< Hosea 1 >
1 Het woord, dat Jahweh richtte tot Osee, den zoon van Beëri, ten tijde van Ozias, Jotam, Achaz en Ezekias, koningen van Juda, en ten tijde van Jeroboam, den zoon van Joas en koning van Israël.
A word of YHWH that has been to Hosea, son of Beeri, in the days of Uzziah, Jotham, Ahaz, Hezekiah, kings of Judah, and in the days of Jeroboam son of Joash, king of Israel:
2 Eerste openbaring van Jahweh aan Osee. Jahweh sprak tot Osee: Ga, neem u een overspelige vrouw, en krijg bastaardkinderen van haar: Want het land heeft overspel bedreven, en zich van Jahweh afgekeerd.
The commencement of YHWH’s speaking by Hosea. And YHWH says to Hosea, “Go, take a woman of whoredoms for yourself, and children of whoredoms, for the land goes utterly whoring from after YHWH.”
3 Daarom huwde hij Gómer, de dochter van Dibláim; deze werd zwanger, en baarde hem een zoon.
And he goes and takes Gomer daughter of Diblaim, and she conceives and bears a son to him;
4 En Jahweh sprak tot hem: Noem hem "Jizreël"; want binnenkort zal Ik op het huis van Jehu het bloedbad van Jizreël wreken, en een einde maken aan zijn koningschap over Israëls huis;
and YHWH says to him, “Call his name Jezreel, for yet a little, and I have charged the blood of Jezreel on the house of Jehu, and have caused the kingdom of the house of Israel to cease;
5 op die dag zal Ik de boog van Israël breken in het dal van Jizreël!
and it has come to pass in that day that I have broken the bow of Israel in the Valley of Jezreel.”
6 Weer werd ze zwanger, en bracht een dochter ter wereld. Nu sprak Hij tot hem: Noem haar: "Zonder ontferming"; want Ik zal Mij over het huis van Israël niet langer ontfermen, doch het heel en al doen verdwijnen!
And she conceives again, and bears a daughter, and He says to him, “Call her name Lo-Ruhamah [(Not Loved)], for I no longer pity the house of Israel, for I utterly take them away;
7 Maar Ik zal Mij over het huis van Juda ontfermen; Ik zal ze redden door Jahweh, hun God: niet door boog of zwaard, niet door krijgsmacht, paarden en ruiters!
and I pity the house of Judah, and have saved them by their God YHWH, and do not save them by bow, and by sword, and by battle, by horses, and by horsemen.”
8 Toen ze "Zonder ontferming" had gevoed, werd ze weer zwanger, en baarde een zoon.
And she weans Lo-Ruhamah, and conceives, and bears a son;
9 En weer sprak Hij: Noem hem: "Niet langer mijn volk"; want gij zijt niet langer mijn volk, en Ik niet uw God!

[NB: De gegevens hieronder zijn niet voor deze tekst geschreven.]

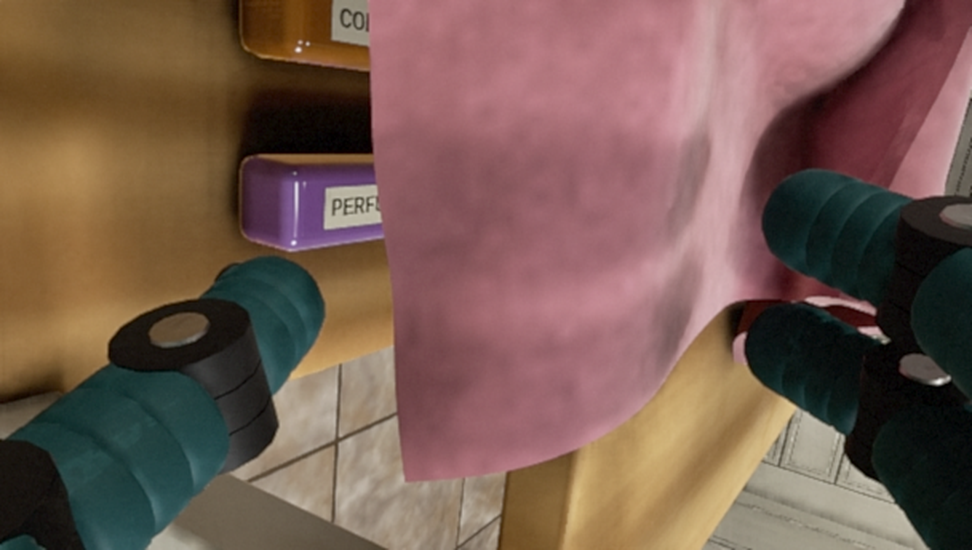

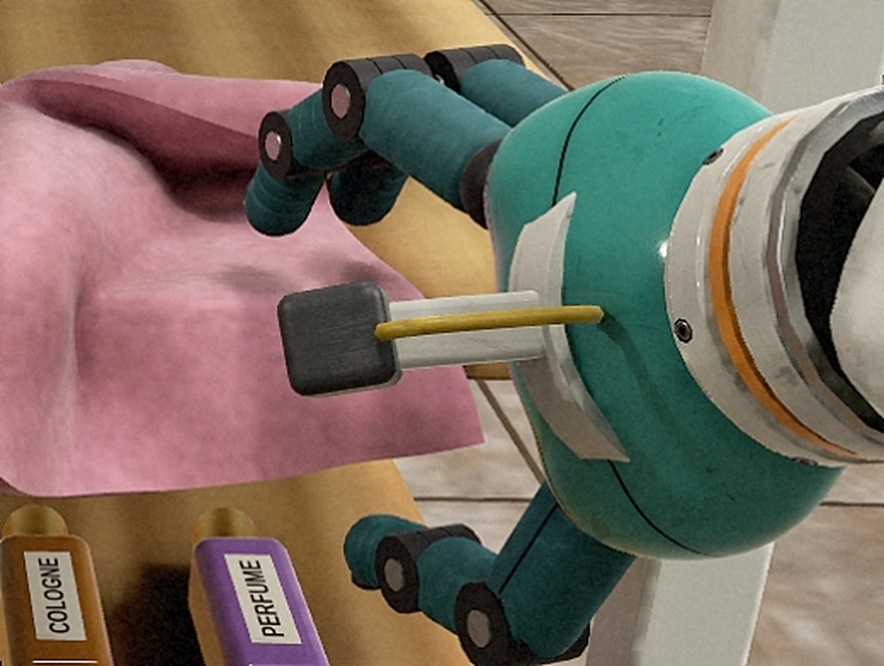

and He says, “Call his name Lo-Ammi [(Not My People)], for you [are] not My people, and I am not for you;
10 Dan zullen Israëls kinderen weer talrijk zijn Als het zand aan de zee, Dat niet kan worden gemeten, niet worden geteld. En in plaats, dat men hun zal zeggen: Gij zijt "Niet langer mijn volk", Zal men ze noemen: Kinderen van den levenden God!

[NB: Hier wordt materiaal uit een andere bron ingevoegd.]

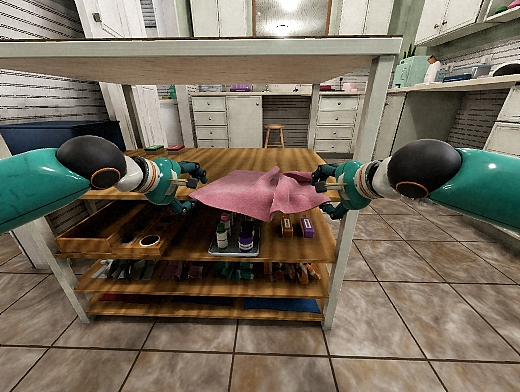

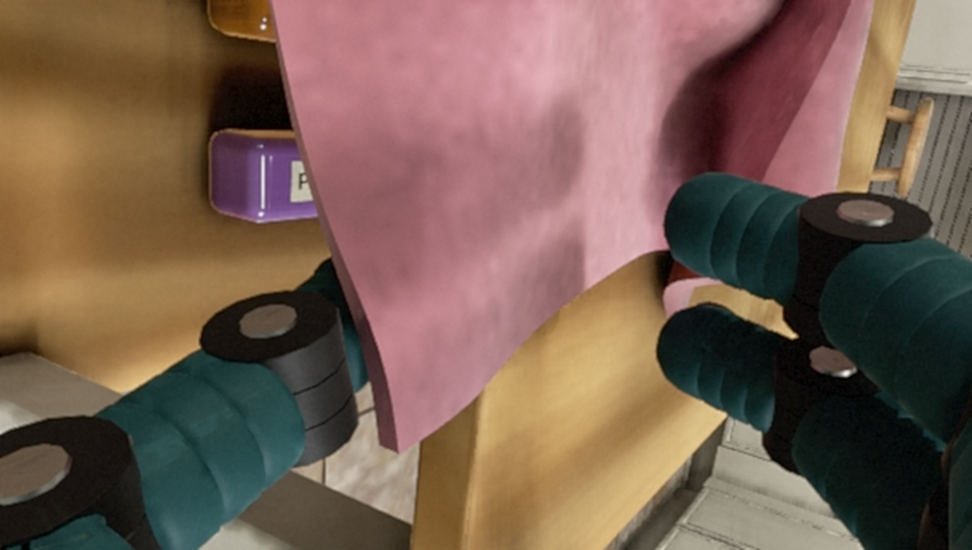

and the number of the sons of Israel has been as the sand of the sea that is not measured nor numbered, and it has come to pass in the place where it is said to them, You [are] not My people, it is said to them, Sons of the Living God;
11 Dan zullen Juda’s kinderen zich met die van Israël verenigen, Zich stellen onder één hoofd, En buiten de grenzen van het land stromen! Waarachtig, groot zal de dag van Jizreël zijn:
and the sons of Judah and the sons of Israel have been gathered together, and they have appointed one head for themselves, and have gone up from the land, for great [is] the day of Jezreel.”